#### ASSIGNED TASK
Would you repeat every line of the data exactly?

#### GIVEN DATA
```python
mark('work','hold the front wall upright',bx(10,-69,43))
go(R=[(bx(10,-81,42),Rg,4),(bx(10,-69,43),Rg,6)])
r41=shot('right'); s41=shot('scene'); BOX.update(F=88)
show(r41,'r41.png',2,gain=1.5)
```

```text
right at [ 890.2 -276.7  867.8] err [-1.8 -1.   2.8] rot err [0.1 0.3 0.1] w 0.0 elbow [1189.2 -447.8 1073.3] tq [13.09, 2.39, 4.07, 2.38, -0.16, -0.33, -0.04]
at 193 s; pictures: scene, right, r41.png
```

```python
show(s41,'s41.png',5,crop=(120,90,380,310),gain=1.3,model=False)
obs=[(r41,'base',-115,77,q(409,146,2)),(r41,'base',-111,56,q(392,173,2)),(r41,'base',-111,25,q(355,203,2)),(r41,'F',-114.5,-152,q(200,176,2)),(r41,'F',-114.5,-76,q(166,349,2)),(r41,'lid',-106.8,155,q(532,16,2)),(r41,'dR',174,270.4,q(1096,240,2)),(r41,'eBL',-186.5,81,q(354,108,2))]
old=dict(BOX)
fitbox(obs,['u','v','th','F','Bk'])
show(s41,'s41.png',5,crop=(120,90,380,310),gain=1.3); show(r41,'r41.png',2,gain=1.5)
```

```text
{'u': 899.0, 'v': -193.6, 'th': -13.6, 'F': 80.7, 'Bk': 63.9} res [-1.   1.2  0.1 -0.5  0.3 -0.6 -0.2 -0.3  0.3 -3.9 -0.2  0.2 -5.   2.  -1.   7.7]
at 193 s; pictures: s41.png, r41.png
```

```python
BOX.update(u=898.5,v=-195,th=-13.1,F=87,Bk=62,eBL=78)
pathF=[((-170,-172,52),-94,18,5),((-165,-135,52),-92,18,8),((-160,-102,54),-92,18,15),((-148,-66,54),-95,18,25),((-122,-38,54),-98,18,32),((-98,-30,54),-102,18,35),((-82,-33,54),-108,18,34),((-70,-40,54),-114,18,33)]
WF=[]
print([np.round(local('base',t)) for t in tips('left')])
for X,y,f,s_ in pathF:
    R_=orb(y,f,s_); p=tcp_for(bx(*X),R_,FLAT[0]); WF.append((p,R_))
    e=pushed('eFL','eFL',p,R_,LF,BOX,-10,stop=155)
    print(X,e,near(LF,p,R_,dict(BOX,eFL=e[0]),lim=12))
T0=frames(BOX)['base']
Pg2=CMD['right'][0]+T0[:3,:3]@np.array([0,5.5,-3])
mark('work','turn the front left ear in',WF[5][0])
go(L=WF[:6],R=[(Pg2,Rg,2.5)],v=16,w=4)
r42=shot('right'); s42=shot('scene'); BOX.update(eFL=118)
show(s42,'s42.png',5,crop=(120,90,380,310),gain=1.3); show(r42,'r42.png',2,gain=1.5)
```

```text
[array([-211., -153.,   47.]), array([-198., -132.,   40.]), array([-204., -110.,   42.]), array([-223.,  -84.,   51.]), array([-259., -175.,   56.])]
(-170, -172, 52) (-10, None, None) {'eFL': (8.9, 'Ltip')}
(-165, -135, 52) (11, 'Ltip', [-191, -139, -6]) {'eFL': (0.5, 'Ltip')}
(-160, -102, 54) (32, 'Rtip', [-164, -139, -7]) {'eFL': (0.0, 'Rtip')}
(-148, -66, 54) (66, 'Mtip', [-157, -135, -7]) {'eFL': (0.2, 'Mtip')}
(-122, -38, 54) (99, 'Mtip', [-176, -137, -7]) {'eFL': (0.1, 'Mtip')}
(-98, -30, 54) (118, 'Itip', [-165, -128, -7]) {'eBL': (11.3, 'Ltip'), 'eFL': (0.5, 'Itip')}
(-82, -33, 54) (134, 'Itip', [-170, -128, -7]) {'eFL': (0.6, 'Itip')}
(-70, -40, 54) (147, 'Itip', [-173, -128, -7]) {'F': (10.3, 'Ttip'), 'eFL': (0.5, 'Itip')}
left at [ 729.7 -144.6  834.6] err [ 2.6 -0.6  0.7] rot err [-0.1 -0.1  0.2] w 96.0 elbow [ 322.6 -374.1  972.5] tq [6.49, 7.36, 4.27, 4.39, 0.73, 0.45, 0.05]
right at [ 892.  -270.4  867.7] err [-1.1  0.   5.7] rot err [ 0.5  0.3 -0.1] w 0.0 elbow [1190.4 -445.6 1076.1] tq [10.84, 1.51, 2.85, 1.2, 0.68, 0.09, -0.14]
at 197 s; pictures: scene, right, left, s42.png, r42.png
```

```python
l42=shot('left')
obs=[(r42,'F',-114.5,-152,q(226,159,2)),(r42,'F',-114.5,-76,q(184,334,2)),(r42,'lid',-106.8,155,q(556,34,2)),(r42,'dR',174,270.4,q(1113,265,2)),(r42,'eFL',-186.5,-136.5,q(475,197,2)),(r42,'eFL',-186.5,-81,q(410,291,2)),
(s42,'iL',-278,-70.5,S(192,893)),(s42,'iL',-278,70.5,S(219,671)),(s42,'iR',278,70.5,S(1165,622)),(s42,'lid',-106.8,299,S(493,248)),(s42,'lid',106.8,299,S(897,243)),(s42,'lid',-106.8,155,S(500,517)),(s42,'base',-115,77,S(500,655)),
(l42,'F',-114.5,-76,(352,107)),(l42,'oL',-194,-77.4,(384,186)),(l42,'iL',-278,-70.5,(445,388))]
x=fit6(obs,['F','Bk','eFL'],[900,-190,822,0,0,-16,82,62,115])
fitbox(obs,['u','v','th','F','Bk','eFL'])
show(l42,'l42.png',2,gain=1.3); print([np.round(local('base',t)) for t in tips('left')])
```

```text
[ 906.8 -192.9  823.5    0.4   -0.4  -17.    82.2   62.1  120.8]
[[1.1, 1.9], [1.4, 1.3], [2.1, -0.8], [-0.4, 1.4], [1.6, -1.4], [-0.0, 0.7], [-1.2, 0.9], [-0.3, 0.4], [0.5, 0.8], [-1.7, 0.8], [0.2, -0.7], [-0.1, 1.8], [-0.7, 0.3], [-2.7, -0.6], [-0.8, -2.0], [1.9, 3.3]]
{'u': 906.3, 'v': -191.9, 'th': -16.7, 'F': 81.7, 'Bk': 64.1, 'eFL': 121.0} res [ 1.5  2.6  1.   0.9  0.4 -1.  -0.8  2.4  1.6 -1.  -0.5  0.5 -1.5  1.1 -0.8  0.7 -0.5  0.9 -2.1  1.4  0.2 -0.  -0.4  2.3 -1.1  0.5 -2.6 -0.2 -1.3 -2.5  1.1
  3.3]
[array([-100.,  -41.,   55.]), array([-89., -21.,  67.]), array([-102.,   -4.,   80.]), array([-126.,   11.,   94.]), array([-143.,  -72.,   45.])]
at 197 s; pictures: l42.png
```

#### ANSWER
```python
mark('work','hold the front wall upright',bx(10,-69,43))
go(R=[(bx(10,-81,42),Rg,4),(bx(10,-69,43),Rg,6)])
r41=shot('right'); s41=shot('scene'); BOX.update(F=88)
show(r41,'r41.png',2,gain=1.5)
```

```text
right at [ 890.2 -276.7  867.8] err [-1.8 -1.   2.8] rot err [0.1 0.3 0.1] w 0.0 elbow [1189.2 -447.8 1073.3] tq [13.09, 2.39, 4.07, 2.38, -0.16, -0.33, -0.04]
at 193 s; pictures: scene, right, r41.png
```

```python
show(s41,'s41.png',5,crop=(120,90,380,310),gain=1.3,model=False)
obs=[(r41,'base',-115,77,q(409,146,2)),(r41,'base',-111,56,q(392,173,2)),(r41,'base',-111,25,q(355,203,2)),(r41,'F',-114.5,-152,q(200,176,2)),(r41,'F',-114.5,-76,q(166,349,2)),(r41,'lid',-106.8,155,q(532,16,2)),(r41,'dR',174,270.4,q(1096,240,2)),(r41,'eBL',-186.5,81,q(354,108,2))]
old=dict(BOX)
fitbox(obs,['u','v','th','F','Bk'])
show(s41,'s41.png',5,crop=(120,90,380,310),gain=1.3); show(r41,'r41.png',2,gain=1.5)
```

```text
{'u': 899.0, 'v': -193.6, 'th': -13.6, 'F': 80.7, 'Bk': 63.9} res [-1.   1.2  0.1 -0.5  0.3 -0.6 -0.2 -0.3  0.3 -3.9 -0.2  0.2 -5.   2.  -1.   7.7]
at 193 s; pictures: s41.png, r41.png
```

```python
BOX.update(u=898.5,v=-195,th=-13.1,F=87,Bk=62,eBL=78)
pathF=[((-170,-172,52),-94,18,5),((-165,-135,52),-92,18,8),((-160,-102,54),-92,18,15),((-148,-66,54),-95,18,25),((-122,-38,54),-98,18,32),((-98,-30,54),-102,18,35),((-82,-33,54),-108,18,34),((-70,-40,54),-114,18,33)]
WF=[]
print([np.round(local('base',t)) for t in tips('left')])
for X,y,f,s_ in pathF:
    R_=orb(y,f,s_); p=tcp_for(bx(*X),R_,FLAT[0]); WF.append((p,R_))
    e=pushed('eFL','eFL',p,R_,LF,BOX,-10,stop=155)
    print(X,e,near(LF,p,R_,dict(BOX,eFL=e[0]),lim=12))
T0=frames(BOX)['base']
Pg2=CMD['right'][0]+T0[:3,:3]@np.array([0,5.5,-3])
mark('work','turn the front left ear in',WF[5][0])
go(L=WF[:6],R=[(Pg2,Rg,2.5)],v=16,w=4)
r42=shot('right'); s42=shot('scene'); BOX.update(eFL=118)
show(s42,'s42.png',5,crop=(120,90,380,310),gain=1.3); show(r42,'r42.png',2,gain=1.5)
```

```text
[array([-211., -153.,   47.]), array([-198., -132.,   40.]), array([-204., -110.,   42.]), array([-223.,  -84.,   51.]), array([-259., -175.,   56.])]
(-170, -172, 52) (-10, None, None) {'eFL': (8.9, 'Ltip')}
(-165, -135, 52) (11, 'Ltip', [-191, -139, -6]) {'eFL': (0.5, 'Ltip')}
(-160, -102, 54) (32, 'Rtip', [-164, -139, -7]) {'eFL': (0.0, 'Rtip')}
(-148, -66, 54) (66, 'Mtip', [-157, -135, -7]) {'eFL': (0.2, 'Mtip')}
(-122, -38, 54) (99, 'Mtip', [-176, -137, -7]) {'eFL': (0.1, 'Mtip')}
(-98, -30, 54) (118, 'Itip', [-165, -128, -7]) {'eBL': (11.3, 'Ltip'), 'eFL': (0.5, 'Itip')}
(-82, -33, 54) (134, 'Itip', [-170, -128, -7]) {'eFL': (0.6, 'Itip')}
(-70, -40, 54) (147, 'Itip', [-173, -128, -7]) {'F': (10.3, 'Ttip'), 'eFL': (0.5, 'Itip')}
left at [ 729.7 -144.6  834.6] err [ 2.6 -0.6  0.7] rot err [-0.1 -0.1  0.2] w 96.0 elbow [ 322.6 -374.1  972.5] tq [6.49, 7.36, 4.27, 4.39, 0.73, 0.45, 0.05]
right at [ 892.  -270.4  867.7] err [-1.1  0.   5.7] rot err [ 0.5  0.3 -0.1] w 0.0 elbow [1190.4 -445.6 1076.1] tq [10.84, 1.51, 2.85, 1.2, 0.68, 0.09, -0.14]
at 197 s; pictures: scene, right, left, s42.png, r42.png
```

```python
l42=shot('left')
obs=[(r42,'F',-114.5,-152,q(226,159,2)),(r42,'F',-114.5,-76,q(184,334,2)),(r42,'lid',-106.8,155,q(556,34,2)),(r42,'dR',174,270.4,q(1113,265,2)),(r42,'eFL',-186.5,-136.5,q(475,197,2)),(r42,'eFL',-186.5,-81,q(410,291,2)),
(s42,'iL',-278,-70.5,S(192,893)),(s42,'iL',-278,70.5,S(219,671)),(s42,'iR',278,70.5,S(1165,622)),(s42,'lid',-106.8,299,S(493,248)),(s42,'lid',106.8,299,S(897,243)),(s42,'lid',-106.8,155,S(500,517)),(s42,'base',-115,77,S(500,655)),
(l42,'F',-114.5,-76,(352,107)),(l42,'oL',-194,-77.4,(384,186)),(l42,'iL',-278,-70.5,(445,388))]
x=fit6(obs,['F','Bk','eFL'],[900,-190,822,0,0,-16,82,62,115])
fitbox(obs,['u','v','th','F','Bk','eFL'])
show(l42,'l42.png',2,gain=1.3); print([np.round(local('base',t)) for t in tips('left')])
```

```text
[ 906.8 -192.9  823.5    0.4   -0.4  -17.    82.2   62.1  120.8]
[[1.1, 1.9], [1.4, 1.3], [2.1, -0.8], [-0.4, 1.4], [1.6, -1.4], [-0.0, 0.7], [-1.2, 0.9], [-0.3, 0.4], [0.5, 0.8], [-1.7, 0.8], [0.2, -0.7], [-0.1, 1.8], [-0.7, 0.3], [-2.7, -0.6], [-0.8, -2.0], [1.9, 3.3]]
{'u': 906.3, 'v': -191.9, 'th': -16.7, 'F': 81.7, 'Bk': 64.1, 'eFL': 121.0} res [ 1.5  2.6  1.   0.9  0.4 -1.  -0.8  2.4  1.6 -1.  -0.5  0.5 -1.5  1.1 -0.8  0.7 -0.5  0.9 -2.1  1.4  0.2 -0.  -0.4  2.3 -1.1  0.5 -2.6 -0.2 -1.3 -2.5  1.1
  3.3]
[array([-100.,  -41.,   55.]), array([-89., -21.,  67.]), array([-102.,   -4.,   80.]), array([-126.,   11.,   94.]), array([-143.,  -72.,   45.])]
at 197 s; pictures: l42.png
```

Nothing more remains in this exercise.